Aware of the disastrous consequences on people, the society and the revolution, the revolutionary movement from its inception has been fighting the drug menace—long before Duterte started his own “drug war”.

The organs of political power in the guerrilla zones have impressed on the masses the dangers of addictive drugs. In conjunction with this, they helped the masses cope with the prevailing conditions that forced them to turn to drugs either for the money to beat the debilitating poverty or to escape from its reality. People were organized and they joined hands to increase production and income. They were initiated to meaningful activities. They were trained for tasks on health care and education to fill in the vacuum left in the far-flung barrios by the reactionary government. The youth were drawn to sports and cultural activities that challenge their vibrant energy and creativity.

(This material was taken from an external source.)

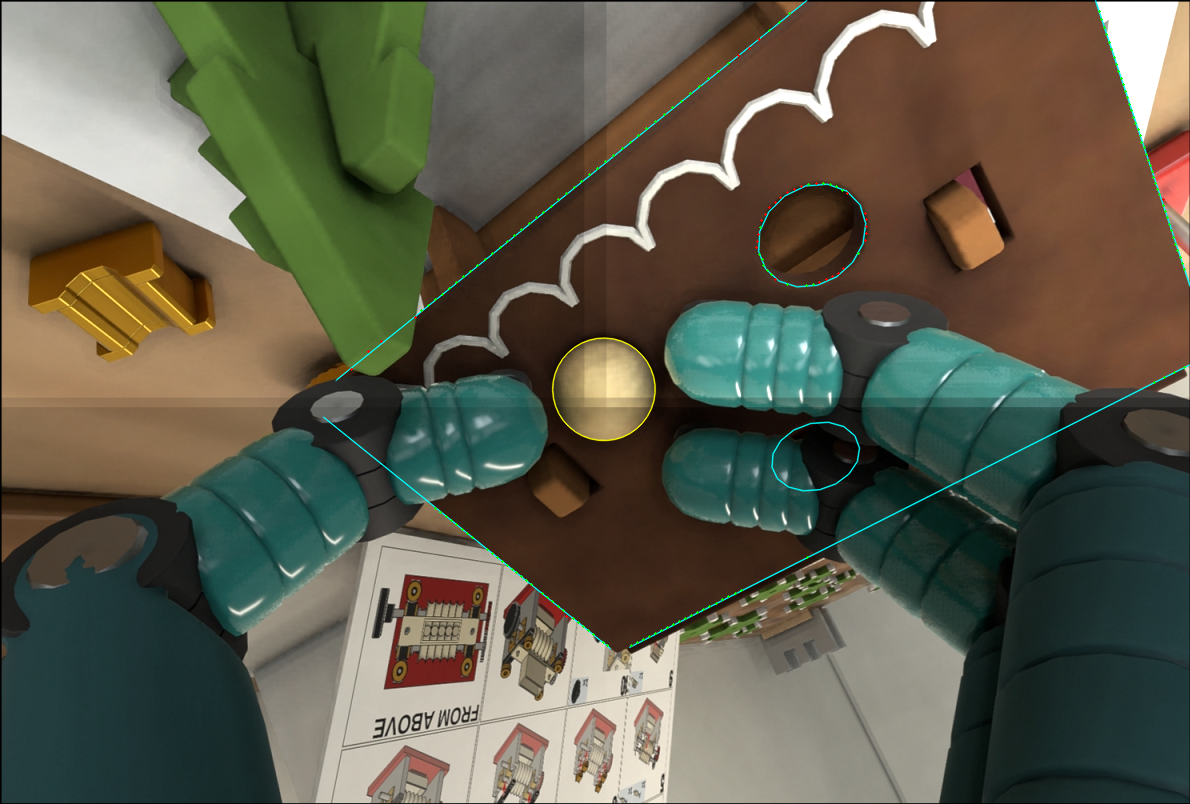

Through political education the masses have been enlightened and have fully understood the root cause of their problems and the solution that is in their very hands. Their awakening has instilled in them a sense of purpose for being. With these the scourge of addictive drugs was eventually licked as they imbibed the revolutionary discipline.

In 2015 for example, the revolutionary youth movement, Kabataang Makabayan (KM, Patriotic Youth) in Central Luzon launched various activities in their respective barrios to draw the youth, as well as adults, away from marijuana and shabu. The KM conducted forums on the youth situation and how the decadent system has engendered the problems of drugs and criminality. It led meetings with the barrio youth to plan on productive activities with them. They formed a basketball league and held tournaments lasting for one and a half months. Some 50 youth participated in the tournaments initially. The number swelled later.

Simultaneous with these activities, the New People’s Army (NPA) in coordination with the Party branches issued series of warnings to pushers and users in the barrios of Central Luzon. The NPA, in coordination with the KM, widely disseminated the policy of the revolutionary movement and the people’s democratic government on the trafficking and use of drugs, be it in small or huge volume.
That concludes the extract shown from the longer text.